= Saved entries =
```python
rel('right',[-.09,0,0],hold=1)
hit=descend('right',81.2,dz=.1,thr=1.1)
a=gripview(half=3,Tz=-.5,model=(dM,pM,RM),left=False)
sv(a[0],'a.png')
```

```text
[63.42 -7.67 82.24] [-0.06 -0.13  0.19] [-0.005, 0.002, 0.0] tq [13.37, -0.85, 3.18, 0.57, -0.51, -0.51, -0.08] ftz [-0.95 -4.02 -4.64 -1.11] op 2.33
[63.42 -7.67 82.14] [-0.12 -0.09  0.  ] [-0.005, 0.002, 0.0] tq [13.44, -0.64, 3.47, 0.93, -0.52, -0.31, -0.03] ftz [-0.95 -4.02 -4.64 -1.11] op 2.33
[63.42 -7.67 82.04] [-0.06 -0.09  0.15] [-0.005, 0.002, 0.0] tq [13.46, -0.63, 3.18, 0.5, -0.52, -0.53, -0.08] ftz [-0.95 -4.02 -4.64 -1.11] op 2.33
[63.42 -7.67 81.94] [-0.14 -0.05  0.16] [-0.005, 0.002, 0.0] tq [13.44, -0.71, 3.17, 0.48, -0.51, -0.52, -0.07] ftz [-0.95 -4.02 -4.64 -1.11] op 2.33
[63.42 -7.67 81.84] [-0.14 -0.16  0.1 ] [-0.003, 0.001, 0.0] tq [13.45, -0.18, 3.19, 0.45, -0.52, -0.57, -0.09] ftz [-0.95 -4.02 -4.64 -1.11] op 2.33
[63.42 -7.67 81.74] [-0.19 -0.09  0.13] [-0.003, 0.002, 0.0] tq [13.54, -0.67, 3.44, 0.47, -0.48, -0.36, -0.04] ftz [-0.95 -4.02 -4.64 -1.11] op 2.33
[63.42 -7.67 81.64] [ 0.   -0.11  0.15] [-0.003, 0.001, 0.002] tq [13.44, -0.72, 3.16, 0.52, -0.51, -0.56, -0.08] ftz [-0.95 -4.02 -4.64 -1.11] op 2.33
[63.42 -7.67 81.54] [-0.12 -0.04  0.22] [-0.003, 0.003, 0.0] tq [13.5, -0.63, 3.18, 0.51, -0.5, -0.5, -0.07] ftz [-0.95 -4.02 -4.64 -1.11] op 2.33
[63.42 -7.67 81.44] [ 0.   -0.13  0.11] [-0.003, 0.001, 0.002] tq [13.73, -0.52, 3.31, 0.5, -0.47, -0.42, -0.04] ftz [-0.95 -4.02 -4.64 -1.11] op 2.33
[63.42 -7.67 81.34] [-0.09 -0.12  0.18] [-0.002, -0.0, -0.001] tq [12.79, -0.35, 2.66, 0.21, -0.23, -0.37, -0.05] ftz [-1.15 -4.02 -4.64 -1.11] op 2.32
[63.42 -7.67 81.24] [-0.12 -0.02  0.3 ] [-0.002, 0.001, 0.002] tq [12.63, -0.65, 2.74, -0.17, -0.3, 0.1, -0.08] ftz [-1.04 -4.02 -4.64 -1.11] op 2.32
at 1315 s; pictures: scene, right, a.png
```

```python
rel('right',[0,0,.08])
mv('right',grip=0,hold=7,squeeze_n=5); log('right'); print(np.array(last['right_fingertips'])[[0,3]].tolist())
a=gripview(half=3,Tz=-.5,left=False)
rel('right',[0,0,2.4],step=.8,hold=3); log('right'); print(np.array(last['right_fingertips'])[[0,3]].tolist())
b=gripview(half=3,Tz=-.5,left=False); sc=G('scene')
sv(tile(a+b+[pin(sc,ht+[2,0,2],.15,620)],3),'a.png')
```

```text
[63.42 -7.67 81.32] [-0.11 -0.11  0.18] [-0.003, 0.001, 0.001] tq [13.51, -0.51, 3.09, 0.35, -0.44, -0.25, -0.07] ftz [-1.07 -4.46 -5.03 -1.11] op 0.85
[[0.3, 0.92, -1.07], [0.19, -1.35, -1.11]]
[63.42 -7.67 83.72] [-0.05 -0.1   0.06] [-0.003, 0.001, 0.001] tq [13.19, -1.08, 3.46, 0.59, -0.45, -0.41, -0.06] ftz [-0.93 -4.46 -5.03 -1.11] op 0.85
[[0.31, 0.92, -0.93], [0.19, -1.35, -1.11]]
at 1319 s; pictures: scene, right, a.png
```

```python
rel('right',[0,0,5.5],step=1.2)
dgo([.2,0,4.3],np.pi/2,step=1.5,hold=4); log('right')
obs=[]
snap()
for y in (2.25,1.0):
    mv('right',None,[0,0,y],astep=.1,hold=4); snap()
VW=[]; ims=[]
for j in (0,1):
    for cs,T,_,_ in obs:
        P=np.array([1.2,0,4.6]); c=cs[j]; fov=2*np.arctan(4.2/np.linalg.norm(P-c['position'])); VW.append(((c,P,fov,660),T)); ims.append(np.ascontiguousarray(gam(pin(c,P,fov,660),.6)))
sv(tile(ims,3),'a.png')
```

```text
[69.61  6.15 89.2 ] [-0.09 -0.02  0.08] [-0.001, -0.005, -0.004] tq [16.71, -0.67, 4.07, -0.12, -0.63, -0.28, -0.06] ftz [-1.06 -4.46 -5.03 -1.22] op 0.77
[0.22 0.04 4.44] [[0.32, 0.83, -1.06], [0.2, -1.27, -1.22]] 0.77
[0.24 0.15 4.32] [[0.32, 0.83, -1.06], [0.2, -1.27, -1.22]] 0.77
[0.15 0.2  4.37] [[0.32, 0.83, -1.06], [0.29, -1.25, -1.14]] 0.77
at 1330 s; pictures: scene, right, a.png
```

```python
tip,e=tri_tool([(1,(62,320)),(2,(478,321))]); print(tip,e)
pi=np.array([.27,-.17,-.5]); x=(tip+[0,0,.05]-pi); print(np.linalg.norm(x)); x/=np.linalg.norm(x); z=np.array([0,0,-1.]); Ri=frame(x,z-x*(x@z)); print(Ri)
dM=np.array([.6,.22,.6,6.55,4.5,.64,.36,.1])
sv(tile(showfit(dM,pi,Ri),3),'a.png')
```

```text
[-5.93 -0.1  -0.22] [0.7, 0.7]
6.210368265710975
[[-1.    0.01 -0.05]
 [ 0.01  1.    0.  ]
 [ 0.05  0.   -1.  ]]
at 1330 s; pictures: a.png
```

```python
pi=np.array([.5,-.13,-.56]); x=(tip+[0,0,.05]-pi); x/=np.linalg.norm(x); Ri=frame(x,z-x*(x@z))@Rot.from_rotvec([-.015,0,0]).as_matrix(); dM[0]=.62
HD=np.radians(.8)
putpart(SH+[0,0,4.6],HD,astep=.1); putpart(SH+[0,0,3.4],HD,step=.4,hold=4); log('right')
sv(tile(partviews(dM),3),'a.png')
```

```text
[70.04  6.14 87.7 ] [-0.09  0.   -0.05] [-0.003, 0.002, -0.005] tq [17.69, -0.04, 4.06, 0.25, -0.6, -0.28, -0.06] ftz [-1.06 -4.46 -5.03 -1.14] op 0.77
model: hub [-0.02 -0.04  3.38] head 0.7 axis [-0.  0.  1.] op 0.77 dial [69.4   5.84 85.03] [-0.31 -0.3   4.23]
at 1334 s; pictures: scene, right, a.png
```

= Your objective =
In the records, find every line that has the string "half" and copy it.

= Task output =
a=gripview(half=3,Tz=-.5,model=(dM,pM,RM),left=False)
a=gripview(half=3,Tz=-.5,left=False)
b=gripview(half=3,Tz=-.5,left=False); sc=G('scene')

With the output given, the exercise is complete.